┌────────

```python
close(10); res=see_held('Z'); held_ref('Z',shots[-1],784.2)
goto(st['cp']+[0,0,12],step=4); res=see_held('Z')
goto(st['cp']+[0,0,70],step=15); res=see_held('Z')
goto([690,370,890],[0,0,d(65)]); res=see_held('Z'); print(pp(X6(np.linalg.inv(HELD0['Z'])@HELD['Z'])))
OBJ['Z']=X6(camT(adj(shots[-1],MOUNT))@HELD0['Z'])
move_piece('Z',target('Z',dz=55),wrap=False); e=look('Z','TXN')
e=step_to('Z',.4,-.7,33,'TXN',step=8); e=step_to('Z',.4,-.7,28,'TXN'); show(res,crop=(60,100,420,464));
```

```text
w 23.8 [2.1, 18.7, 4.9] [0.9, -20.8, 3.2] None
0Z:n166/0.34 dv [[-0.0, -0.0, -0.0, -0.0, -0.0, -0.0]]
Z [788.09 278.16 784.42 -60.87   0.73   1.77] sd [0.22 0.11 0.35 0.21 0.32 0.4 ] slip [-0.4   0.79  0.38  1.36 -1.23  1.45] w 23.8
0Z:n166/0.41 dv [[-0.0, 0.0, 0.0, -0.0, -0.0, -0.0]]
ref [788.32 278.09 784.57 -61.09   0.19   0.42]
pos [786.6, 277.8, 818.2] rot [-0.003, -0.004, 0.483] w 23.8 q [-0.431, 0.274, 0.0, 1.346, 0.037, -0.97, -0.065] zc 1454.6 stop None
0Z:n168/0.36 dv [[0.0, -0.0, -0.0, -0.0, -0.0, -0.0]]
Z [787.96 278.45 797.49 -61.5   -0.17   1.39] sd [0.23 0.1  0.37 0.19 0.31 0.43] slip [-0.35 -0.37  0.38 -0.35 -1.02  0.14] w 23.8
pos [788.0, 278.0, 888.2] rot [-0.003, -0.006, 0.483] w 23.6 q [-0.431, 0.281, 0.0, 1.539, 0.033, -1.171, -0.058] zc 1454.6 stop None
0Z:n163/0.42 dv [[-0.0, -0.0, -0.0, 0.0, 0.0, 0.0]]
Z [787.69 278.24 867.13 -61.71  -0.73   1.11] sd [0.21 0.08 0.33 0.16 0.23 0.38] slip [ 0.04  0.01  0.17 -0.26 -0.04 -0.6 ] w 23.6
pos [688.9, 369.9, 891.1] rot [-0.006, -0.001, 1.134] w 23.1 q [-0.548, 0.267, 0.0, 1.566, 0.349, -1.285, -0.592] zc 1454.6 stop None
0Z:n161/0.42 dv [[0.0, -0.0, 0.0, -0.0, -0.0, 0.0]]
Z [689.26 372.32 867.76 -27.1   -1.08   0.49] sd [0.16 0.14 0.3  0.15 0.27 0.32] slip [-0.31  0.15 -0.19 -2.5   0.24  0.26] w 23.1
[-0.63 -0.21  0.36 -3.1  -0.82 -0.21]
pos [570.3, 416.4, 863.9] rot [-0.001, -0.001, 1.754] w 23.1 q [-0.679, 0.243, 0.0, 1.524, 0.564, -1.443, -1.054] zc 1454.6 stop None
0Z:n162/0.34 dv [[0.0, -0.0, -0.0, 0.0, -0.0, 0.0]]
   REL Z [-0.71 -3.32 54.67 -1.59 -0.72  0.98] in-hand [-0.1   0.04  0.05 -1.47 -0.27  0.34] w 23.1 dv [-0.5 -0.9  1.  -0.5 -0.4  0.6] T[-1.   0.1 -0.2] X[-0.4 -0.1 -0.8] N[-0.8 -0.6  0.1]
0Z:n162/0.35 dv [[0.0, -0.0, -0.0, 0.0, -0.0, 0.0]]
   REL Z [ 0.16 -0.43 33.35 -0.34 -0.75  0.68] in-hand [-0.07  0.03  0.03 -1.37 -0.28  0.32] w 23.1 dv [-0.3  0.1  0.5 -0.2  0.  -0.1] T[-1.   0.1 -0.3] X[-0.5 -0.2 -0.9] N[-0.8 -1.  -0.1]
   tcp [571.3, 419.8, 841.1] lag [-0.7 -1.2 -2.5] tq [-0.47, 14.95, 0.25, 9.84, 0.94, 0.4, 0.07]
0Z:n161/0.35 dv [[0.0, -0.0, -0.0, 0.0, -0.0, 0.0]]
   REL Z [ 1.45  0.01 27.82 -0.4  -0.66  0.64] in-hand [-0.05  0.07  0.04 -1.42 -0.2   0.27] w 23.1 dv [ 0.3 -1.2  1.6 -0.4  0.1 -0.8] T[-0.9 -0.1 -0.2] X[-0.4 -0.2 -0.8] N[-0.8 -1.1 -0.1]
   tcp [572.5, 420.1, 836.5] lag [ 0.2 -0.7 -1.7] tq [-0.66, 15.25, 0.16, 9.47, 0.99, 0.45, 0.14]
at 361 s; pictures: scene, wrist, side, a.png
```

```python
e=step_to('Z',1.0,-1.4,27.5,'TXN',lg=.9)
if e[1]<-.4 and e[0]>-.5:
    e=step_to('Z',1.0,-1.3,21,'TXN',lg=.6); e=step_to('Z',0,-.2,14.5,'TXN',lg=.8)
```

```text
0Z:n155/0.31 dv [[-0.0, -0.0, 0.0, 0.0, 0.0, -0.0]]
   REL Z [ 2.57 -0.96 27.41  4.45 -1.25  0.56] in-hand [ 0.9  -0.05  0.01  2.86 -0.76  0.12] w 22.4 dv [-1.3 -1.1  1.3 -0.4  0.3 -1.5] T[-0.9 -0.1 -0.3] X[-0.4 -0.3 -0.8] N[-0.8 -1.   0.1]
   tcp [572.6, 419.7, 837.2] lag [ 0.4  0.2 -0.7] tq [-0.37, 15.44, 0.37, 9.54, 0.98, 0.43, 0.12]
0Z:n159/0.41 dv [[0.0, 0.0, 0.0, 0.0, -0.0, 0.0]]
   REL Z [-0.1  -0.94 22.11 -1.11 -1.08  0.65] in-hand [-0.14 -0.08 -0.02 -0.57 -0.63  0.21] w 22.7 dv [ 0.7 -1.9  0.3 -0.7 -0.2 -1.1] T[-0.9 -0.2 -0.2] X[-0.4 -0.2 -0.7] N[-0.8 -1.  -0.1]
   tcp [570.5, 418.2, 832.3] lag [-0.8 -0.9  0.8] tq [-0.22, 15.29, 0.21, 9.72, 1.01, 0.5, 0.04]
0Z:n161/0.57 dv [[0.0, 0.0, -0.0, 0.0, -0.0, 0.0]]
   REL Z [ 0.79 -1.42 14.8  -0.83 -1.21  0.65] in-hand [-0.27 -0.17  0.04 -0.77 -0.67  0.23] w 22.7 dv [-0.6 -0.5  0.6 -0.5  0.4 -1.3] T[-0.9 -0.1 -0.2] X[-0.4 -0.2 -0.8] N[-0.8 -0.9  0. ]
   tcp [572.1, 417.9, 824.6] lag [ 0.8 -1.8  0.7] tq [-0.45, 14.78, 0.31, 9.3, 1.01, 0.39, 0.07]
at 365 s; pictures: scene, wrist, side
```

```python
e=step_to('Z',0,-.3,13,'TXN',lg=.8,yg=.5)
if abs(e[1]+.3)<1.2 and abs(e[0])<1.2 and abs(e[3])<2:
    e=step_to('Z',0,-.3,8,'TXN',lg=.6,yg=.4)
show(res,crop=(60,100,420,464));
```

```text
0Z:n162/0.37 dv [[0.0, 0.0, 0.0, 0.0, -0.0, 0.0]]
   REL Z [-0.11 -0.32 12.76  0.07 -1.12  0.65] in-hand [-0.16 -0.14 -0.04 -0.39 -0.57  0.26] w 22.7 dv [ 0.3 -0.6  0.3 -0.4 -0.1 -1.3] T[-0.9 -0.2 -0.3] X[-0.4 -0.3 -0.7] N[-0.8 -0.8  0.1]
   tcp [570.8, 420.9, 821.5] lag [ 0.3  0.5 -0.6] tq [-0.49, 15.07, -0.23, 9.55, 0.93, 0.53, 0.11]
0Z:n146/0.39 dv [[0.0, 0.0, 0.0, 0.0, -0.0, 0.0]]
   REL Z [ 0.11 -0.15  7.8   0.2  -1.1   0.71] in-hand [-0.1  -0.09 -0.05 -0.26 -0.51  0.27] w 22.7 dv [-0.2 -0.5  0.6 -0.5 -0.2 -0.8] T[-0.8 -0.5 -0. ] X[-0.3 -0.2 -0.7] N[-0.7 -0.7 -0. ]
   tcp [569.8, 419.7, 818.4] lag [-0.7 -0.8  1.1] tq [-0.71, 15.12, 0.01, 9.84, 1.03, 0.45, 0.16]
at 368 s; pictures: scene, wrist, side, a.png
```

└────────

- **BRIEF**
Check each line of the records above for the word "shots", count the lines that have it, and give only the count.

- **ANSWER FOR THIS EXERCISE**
2